高压气体致裂煤岩孔壁应变响应特征研究

Study on the strain response characteristics of coal and rock borehole walls under high-pressure gas fracturing

目前缺乏对空气致裂全过程进行精准监测和评价的手段,而应变监测能够实时记录裂纹萌生和扩展的过程。通过研究高压气体冲击全过程中孔壁的应变响应,可明确致裂过程裂纹与应变响应之间的关系,获得最优致裂角度。为了探寻高压气体致裂煤岩体过程中裂纹和与应变之间的关系,利用高压气体冲击致裂煤岩体真三轴实验系统,开展了5种冲击角度(0,30,45,60,90°)下的高压气体致裂实验,研究了气体致裂过程中煤岩体裂缝形态、气压曲线与孔壁应变响应特征。实验结果表明:(1)随着冲击角度增加,煤岩体裂缝形态呈现先复杂后单一的分布特征。(2)致裂过程中气压呈现上升、陡降、聚集、稳定释放4个阶段。(3)孔壁应变数据主要由拉应变组成,应变曲线出现2个明显峰值,第1个峰值在气压曲线达到峰值0.1 s后出现并伴随主裂纹产生,第2个峰值常伴随着主裂纹的衍生与扩展。(4)当冲击角度为45°时,试件内部容易萌生复杂裂纹网络,致裂效果最佳。

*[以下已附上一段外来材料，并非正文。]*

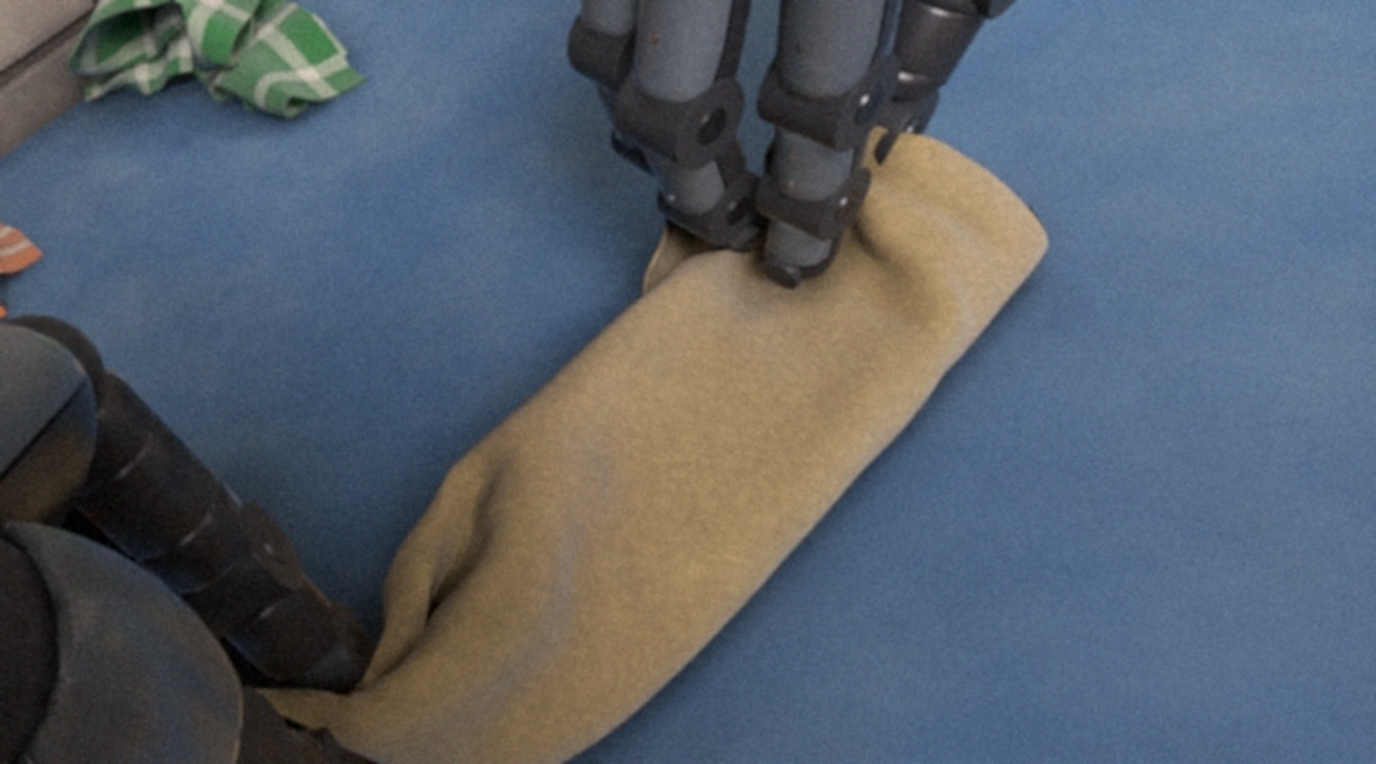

There has been a lack of precise methods for monitoring and evaluating the entire process of gas fracturing.However,strain monitoring can effectively record the real-time initiation and propagation of cracks.By studying the strain response of borehole walls during high-pressure gas impact,the relationship between crack formation and strain response during the fracturing process can be clarified,enabling the identification of the optimal fracturing angle.A true triaxial experimental system for high-pressure gas fracturing of coal and rock was used,and experiments were conducted at five different impact angles(0,30,45,60,90°) to investigate crack morphology,pressure curves,and strain response characteristics of the borehole walls.The experimental results revealed that:(1) As the impact angle increased,the crack morphology of coal and rock exhibited a pattern that was initially complex but later became simpler.(2) The gas pressure during the fracturing process passed through four stages:an increase,a sharp drop,accumulation,and steady release.(3) The strain data for the borehole walls were predominantly tensile,and the strain curve displayed two distinct peaks:the first peak occurred 0.1 seconds after the pressure curve reached its peak,coinciding with the formation of the main crack;the second peak was generally associated with the propagation and expansion of the main crack.(4) When the impact angle was 45°,a more complex crack network tended to form within the specimen,resulting in the most effective fracturing.